Hands and Knees

The missing pixel on my Google Pixel is a lime-lit reminder each time I swipe by it of potential electrocution; a retribution for my dumb brush with inconvenience, a rash morning rush grievance, when my cellphone somersaulted six feet down, slipped cleanly out of my sweaty, caffeinated, manicured hand and splat screen down on the subway track’s wooden slats as I gasped and grasped at air, at passersby, my pencil skirt too tight, the platform too high and the train in sight, its headlights oncoming and me blubbering, flailing and flubbing for firm footing, or a helping hand, when right then a man (whose next move I’ll never understand) dropped his brown knees and brown boots and brown hands into the ground, as curious heads glowered down and he teetered in the center track, feet neat, and retrieved my phone in one reach.

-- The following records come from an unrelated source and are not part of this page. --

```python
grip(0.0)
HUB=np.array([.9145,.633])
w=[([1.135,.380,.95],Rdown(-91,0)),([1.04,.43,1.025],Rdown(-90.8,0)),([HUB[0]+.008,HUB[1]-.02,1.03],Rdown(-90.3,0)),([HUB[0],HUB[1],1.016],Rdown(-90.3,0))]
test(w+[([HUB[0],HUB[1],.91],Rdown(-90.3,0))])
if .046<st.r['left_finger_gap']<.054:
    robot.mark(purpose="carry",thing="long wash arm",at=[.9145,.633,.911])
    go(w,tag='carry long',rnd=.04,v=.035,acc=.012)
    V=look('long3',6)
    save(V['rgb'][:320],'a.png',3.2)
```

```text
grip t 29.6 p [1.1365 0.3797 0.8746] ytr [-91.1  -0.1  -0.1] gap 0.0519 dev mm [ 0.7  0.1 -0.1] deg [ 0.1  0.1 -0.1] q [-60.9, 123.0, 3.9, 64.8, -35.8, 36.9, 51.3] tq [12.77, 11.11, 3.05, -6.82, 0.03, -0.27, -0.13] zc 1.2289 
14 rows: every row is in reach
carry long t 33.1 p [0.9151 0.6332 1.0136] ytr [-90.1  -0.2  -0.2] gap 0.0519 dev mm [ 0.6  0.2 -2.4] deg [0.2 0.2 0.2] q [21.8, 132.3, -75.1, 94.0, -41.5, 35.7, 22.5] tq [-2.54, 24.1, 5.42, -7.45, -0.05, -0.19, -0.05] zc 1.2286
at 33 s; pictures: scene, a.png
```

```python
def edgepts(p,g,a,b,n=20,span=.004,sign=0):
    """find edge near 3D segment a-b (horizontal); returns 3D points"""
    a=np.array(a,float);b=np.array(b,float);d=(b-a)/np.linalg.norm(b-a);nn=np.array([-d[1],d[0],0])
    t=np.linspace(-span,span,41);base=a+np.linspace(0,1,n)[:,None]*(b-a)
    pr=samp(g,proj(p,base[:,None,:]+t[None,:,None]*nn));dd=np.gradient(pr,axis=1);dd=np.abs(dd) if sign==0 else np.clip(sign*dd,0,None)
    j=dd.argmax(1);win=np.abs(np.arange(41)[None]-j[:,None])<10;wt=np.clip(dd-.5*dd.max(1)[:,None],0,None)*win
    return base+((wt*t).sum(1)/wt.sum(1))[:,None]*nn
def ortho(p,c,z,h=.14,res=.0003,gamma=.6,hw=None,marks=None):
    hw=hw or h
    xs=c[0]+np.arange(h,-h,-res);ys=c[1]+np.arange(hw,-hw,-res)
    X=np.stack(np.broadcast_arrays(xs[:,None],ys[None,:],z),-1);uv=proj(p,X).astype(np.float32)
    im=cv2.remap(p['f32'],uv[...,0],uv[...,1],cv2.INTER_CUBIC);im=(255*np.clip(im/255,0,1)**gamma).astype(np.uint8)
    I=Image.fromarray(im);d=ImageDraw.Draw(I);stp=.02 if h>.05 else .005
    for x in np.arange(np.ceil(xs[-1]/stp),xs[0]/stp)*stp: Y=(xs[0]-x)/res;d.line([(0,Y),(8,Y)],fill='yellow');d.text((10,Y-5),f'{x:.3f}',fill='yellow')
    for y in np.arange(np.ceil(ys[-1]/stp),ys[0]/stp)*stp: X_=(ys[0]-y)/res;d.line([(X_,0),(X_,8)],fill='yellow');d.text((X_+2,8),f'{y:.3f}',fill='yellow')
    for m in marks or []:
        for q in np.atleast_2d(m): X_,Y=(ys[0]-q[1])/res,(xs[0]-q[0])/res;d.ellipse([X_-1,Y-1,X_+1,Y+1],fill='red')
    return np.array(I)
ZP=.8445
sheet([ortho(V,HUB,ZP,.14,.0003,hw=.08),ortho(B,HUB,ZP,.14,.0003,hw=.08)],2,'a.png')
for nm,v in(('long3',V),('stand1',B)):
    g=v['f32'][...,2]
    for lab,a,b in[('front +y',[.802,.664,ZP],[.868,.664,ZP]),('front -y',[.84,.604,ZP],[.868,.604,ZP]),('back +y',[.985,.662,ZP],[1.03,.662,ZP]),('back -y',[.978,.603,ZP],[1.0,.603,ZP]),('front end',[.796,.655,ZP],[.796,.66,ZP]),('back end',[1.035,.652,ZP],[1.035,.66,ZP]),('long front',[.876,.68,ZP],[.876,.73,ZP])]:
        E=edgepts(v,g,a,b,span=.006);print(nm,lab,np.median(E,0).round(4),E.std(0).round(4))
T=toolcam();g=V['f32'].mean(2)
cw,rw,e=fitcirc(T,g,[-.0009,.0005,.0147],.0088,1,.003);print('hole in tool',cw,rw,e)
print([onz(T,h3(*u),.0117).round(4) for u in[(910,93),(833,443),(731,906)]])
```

My phone, with its crack-proof case and candy heart paint was unscathed, but his knees were scraped: knobby and pebbly and bloodied and metally, and I took stock of his blue collar look, so doled out ten dollars for risking shock, for being my shining white but not white knight; and I, frazzled and fraught with white guilt, in the fluorescent light as the subway’s doors opened wide, said “thank you” (implied: this phone is my life) and he said, “it’s aight” and inquired if the phone was, indeed, alright, then showed me the lines that spiderwebbed his own, and I said something hollow like, “I know how that goes.”  We rode the same car in silence – me standing, him sitting – and I fragmented my frizz with my fingers in a futile, feverish fiddling to avoid his gaze, his buzzed scalp, his sick-of-this-shit daze, his hazel eyes locked on his paint-splattered palms or maybe lost in the ways we volley our days and play mental race games on this voyage, walled in by the years of violence, hung heavy and layered in the balance like an invisible valence that suffocates his stubbled throat with stale, stagnant subway air until it stirs to a stop at my station, where I padded his shoulder in gratitude, a microaggression I’m reminded of each time I thumb the microabrasion on my phone.